Speech, Music and Working Memory
A number of investigations indicate that tasks relying on the phonological loop may
be disrupted by sounds that are non-speech sounds. Early research on the effects of
noise on short-term memory seems inconsistent, with some studies finding no effects
(for example, Davies and Jones 1975; Salame and Baddeley 1983), some reporting
impaired recall (for example, Rabbitt 1968; Jones and Macken 1993; Salame and
Baddeley 1989), and some even reporting memory improvement (for example,
Wilding et al. 1982). Subsequently, other studies have been performed to examine
the effects of irrelevant speech, vocal music, and various non-speech sounds on
Knowledge of the auditory conditions that can impair WM is crucial for
understanding cognitive performance. If certain non-speech auditory patterns can
substantially impair WM, then a variety of environmental sounds may impair
cognitive performance. Understanding the auditory conditions that impair WM also
is crucial for evaluating models of temporary memory. For instance, Jones and
Macken (1993) proposed a changing-state model that suggested that the disruption
of WM performance by speech is mainly due to “the change in composition of sound
from one utterance to the next in the irrelevant stream”(p. 369). This model
predicted that speech and non-speech can be equivalent in disrupting recall because
the degree of the “state change”is what burdens the system, not the mere presence of
speech. LeCompte et al. (1997) tested this equipotentiality hypothesis, making slight
improvements (for example, using use of words rather than letters or nonsense
syllables) on some apparently supportive experiments by Jones and Macken (1993).

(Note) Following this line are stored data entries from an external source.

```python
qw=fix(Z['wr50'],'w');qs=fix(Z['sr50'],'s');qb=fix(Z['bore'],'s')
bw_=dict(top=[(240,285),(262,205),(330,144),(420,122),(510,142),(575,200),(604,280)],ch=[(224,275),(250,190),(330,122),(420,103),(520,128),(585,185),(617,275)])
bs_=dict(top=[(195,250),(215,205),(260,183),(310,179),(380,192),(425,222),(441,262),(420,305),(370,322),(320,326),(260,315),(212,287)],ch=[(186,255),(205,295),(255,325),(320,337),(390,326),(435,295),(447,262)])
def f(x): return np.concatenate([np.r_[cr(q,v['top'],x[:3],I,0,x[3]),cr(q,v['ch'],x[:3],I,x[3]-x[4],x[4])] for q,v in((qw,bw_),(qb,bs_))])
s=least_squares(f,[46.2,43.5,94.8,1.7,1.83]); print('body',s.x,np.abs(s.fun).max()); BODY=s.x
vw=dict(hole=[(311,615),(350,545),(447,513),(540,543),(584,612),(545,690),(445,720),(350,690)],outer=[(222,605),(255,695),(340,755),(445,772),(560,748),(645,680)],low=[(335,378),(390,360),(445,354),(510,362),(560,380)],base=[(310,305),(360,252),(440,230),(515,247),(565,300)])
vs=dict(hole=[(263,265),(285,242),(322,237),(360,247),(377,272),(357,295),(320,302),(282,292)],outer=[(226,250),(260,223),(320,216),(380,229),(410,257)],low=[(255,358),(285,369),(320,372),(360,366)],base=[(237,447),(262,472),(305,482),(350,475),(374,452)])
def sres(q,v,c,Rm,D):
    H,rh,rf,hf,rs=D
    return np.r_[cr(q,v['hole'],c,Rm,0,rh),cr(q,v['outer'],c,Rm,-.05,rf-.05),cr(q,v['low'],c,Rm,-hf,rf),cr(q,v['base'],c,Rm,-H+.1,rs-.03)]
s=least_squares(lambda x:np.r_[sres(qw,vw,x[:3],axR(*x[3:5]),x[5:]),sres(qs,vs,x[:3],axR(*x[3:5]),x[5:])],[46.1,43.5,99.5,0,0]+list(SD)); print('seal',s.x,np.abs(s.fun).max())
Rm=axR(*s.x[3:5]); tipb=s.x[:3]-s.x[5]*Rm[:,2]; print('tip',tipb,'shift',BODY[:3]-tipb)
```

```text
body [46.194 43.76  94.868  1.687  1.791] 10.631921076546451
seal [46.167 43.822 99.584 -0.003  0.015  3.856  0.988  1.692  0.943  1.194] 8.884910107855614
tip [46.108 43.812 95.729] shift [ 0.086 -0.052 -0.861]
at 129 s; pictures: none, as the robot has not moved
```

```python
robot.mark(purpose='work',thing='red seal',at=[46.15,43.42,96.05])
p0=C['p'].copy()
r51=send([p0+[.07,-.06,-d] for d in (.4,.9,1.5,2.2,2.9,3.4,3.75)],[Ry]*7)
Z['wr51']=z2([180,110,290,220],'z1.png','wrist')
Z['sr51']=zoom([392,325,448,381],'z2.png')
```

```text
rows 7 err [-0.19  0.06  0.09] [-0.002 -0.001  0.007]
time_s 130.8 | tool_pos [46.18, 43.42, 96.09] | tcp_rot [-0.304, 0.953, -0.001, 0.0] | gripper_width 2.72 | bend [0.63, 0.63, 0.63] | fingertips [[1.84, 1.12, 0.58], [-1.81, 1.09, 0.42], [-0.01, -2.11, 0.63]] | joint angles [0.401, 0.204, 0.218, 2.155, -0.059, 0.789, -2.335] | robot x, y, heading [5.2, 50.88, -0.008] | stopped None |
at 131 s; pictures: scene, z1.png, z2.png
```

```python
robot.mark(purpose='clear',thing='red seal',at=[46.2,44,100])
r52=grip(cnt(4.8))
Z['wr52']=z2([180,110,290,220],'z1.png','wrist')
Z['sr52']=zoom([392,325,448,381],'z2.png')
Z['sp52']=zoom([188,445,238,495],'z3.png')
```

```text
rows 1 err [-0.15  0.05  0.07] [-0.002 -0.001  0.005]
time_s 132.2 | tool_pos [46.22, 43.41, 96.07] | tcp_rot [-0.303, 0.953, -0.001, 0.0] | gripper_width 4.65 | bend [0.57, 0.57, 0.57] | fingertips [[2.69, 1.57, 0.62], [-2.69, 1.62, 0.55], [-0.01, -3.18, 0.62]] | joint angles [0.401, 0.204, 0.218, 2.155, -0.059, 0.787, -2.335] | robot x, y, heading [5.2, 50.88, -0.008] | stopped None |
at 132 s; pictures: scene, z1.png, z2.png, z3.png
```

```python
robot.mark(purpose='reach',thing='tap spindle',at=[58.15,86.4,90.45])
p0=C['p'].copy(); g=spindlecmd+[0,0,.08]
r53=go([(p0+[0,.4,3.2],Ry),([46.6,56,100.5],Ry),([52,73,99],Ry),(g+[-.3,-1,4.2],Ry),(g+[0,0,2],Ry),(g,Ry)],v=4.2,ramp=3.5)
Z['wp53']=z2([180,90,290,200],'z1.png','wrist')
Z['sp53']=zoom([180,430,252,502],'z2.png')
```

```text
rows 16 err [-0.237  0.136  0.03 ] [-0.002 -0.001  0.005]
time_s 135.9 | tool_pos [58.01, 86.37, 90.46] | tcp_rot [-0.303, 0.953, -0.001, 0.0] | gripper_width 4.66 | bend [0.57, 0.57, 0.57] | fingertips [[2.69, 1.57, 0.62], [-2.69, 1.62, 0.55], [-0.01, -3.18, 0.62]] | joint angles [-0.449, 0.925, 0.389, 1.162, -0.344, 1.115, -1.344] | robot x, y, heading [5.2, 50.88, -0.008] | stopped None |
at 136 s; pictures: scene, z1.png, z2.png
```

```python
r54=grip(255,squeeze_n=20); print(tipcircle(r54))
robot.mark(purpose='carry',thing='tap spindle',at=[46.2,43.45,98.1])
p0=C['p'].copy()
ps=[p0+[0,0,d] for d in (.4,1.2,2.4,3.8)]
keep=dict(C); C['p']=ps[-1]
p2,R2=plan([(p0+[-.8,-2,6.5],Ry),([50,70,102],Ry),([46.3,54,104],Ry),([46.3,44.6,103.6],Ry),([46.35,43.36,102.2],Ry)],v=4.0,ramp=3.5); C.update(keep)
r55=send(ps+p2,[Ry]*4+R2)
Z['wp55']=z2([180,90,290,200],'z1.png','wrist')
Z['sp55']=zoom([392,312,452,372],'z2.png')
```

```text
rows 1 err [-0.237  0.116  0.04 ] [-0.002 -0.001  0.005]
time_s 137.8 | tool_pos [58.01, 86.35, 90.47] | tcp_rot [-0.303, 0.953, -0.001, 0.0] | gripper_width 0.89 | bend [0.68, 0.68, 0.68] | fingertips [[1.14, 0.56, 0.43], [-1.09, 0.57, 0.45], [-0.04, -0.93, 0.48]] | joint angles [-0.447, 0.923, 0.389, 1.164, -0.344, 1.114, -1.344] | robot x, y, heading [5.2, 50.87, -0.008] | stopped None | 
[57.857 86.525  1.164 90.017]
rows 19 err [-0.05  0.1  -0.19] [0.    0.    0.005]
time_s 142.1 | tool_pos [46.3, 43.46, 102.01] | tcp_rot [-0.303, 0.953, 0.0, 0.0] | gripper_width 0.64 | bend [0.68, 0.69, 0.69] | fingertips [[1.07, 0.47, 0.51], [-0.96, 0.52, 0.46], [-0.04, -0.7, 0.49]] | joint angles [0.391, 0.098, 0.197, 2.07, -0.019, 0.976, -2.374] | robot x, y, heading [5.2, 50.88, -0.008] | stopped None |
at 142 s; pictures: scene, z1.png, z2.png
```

These experiments found that using words, especially meaningful speech, caused a
greater disruption of recall than did tones that mimicked some speech properties.
In general, studies comparing the effects of instrumental music and speech have
shown that speech is also significantly more disruptive than instrumental music (for
example, Salame and Baddeley 1989), but many unanswered questions about the
effects of instrumental and vocal music on WM remain. Two more recent studies
(Iwanaga and Ito 2002; Pring and Walker 1994) have tested working memory in the
presence of both instrumental and vocal music. In both of these studies, participants
completed WM tasks in the presence of irrelevant auditory stimuli (although
Iwanaga and Ito used a verbal memory task that involved the presentation of word
sequences instead of sequences of digits as used in many of the other studies,
including Pring and Walker 1994).
Pring and Walker (1994) used unvocalized music (nursery rhymes played
instrumentally without the vocal accompaniment) and traditional instrumental music.
Pring and Walker proposed that memories of the lyrics to nursery rhymes would be
Curr Psychol (2008) 27:277–289 279
activated when hearing the unvocalized music, leading to “obligatory access to
phonological short-term memory”(1994, pp. 169), in turn causing interference with
WM. They found that musical analogues of nursery rhymes did have a more
detrimental effect on verbal working memory than did regular instrumental music.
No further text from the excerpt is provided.